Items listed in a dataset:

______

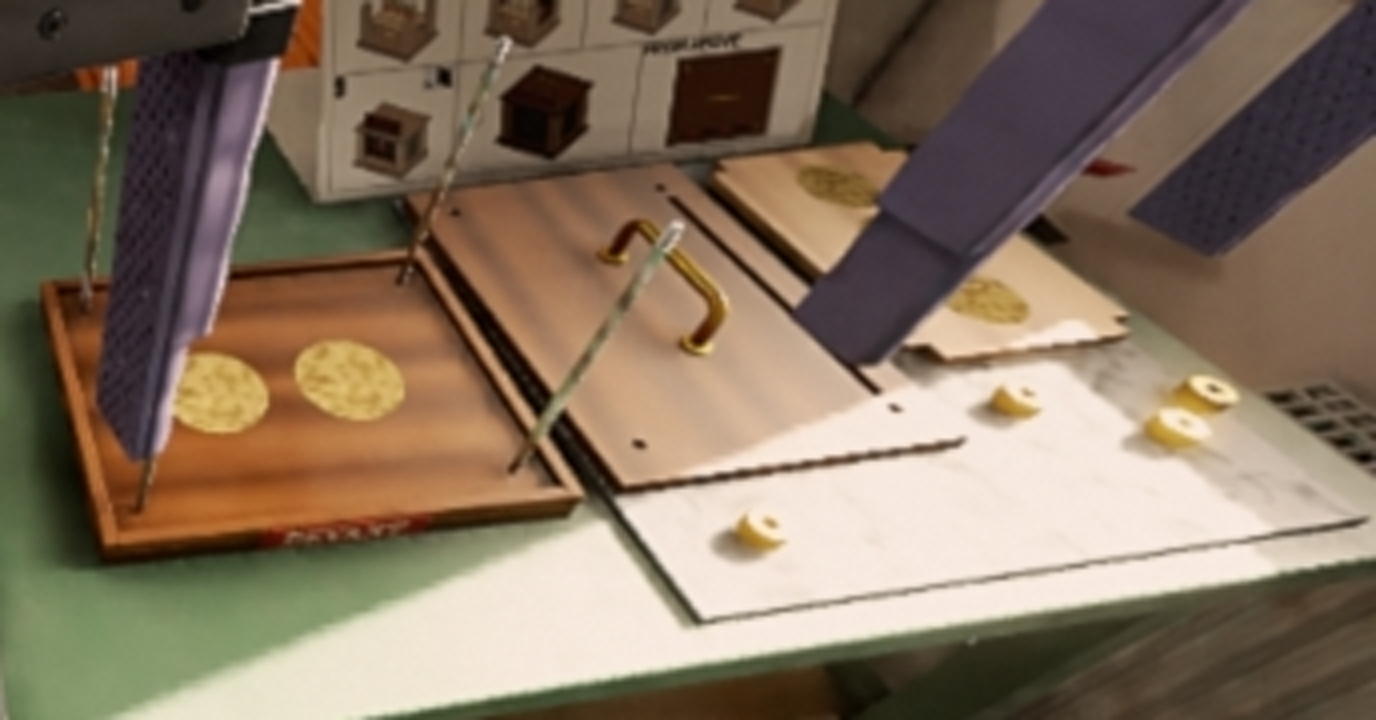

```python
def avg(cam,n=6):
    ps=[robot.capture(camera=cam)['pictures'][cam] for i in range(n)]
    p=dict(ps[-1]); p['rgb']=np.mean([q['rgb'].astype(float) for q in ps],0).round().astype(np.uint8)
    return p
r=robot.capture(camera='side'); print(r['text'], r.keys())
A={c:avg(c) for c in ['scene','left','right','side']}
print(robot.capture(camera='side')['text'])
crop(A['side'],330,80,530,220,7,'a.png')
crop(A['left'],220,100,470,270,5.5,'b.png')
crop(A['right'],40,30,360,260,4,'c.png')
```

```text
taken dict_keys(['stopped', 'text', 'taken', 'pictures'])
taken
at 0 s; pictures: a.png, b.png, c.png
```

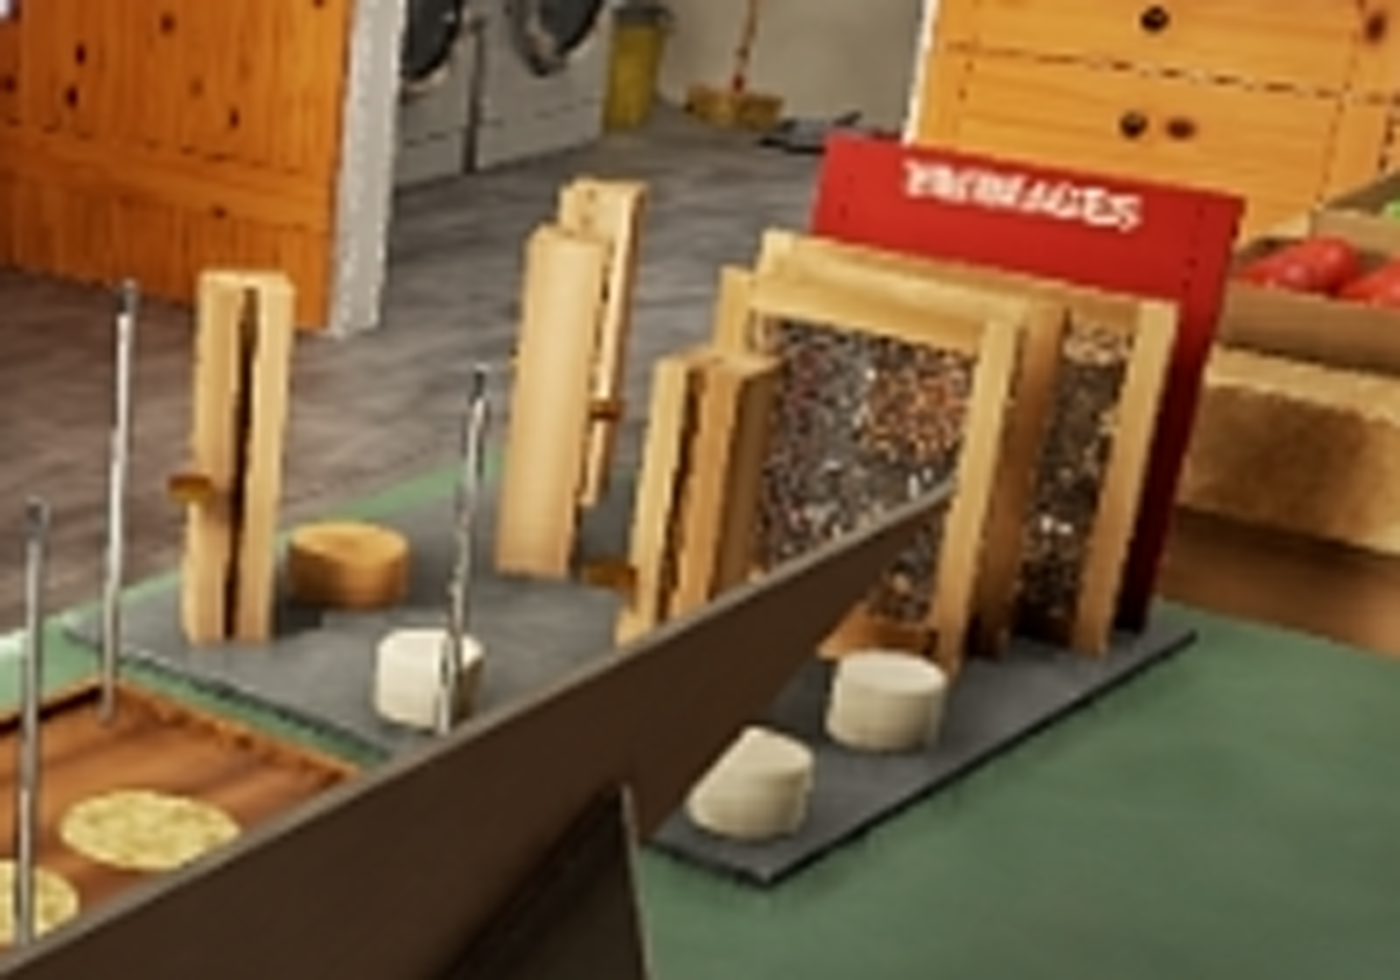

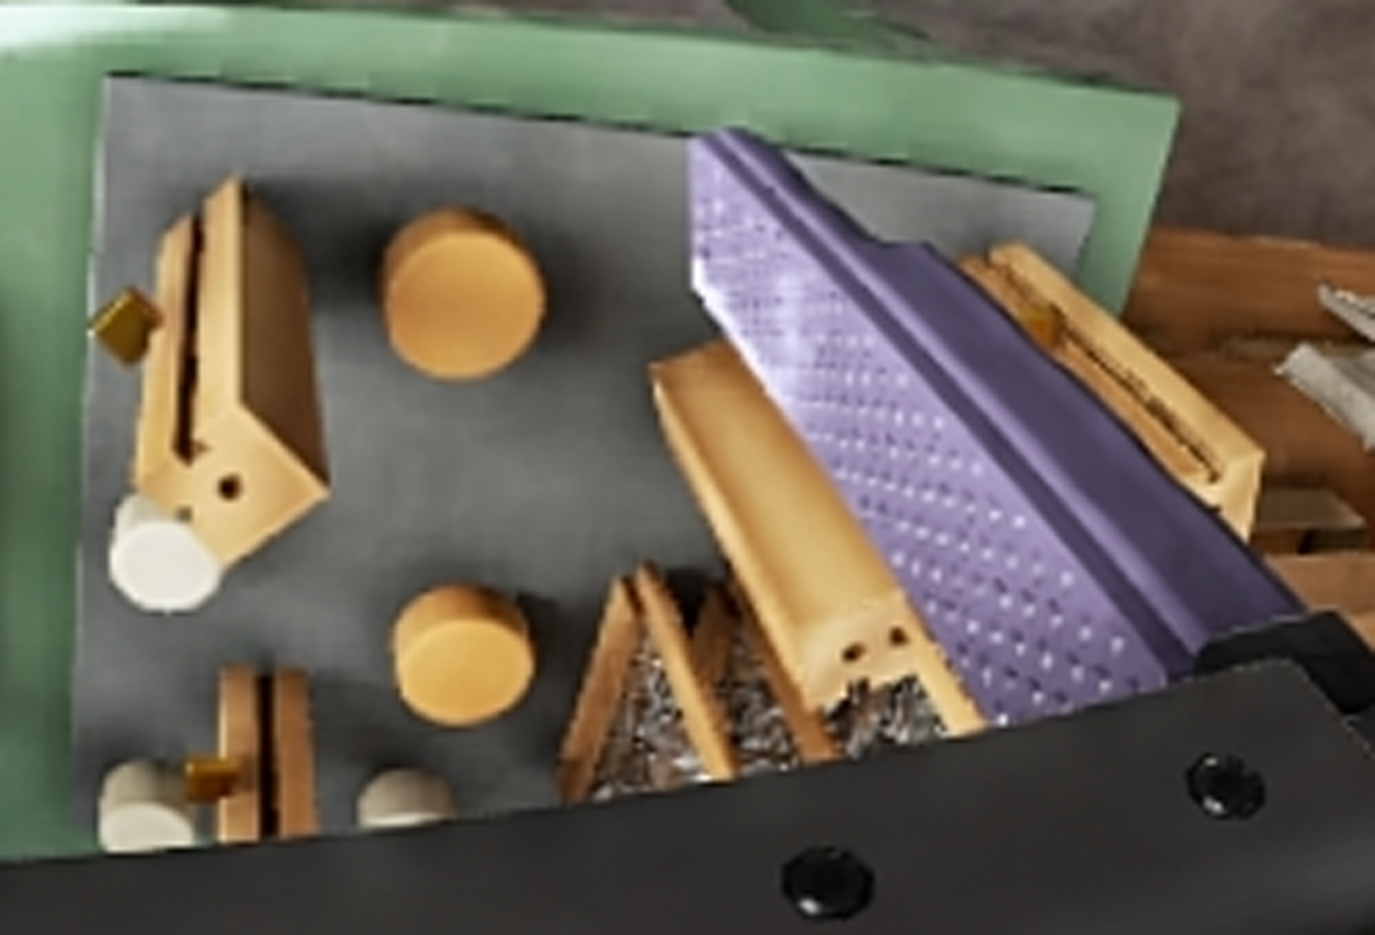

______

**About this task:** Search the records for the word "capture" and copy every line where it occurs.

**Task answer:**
    ps=[robot.capture(camera=cam)['pictures'][cam] for i in range(n)]
r=robot.capture(camera='side'); print(r['text'], r.keys())
print(robot.capture(camera='side')['text'])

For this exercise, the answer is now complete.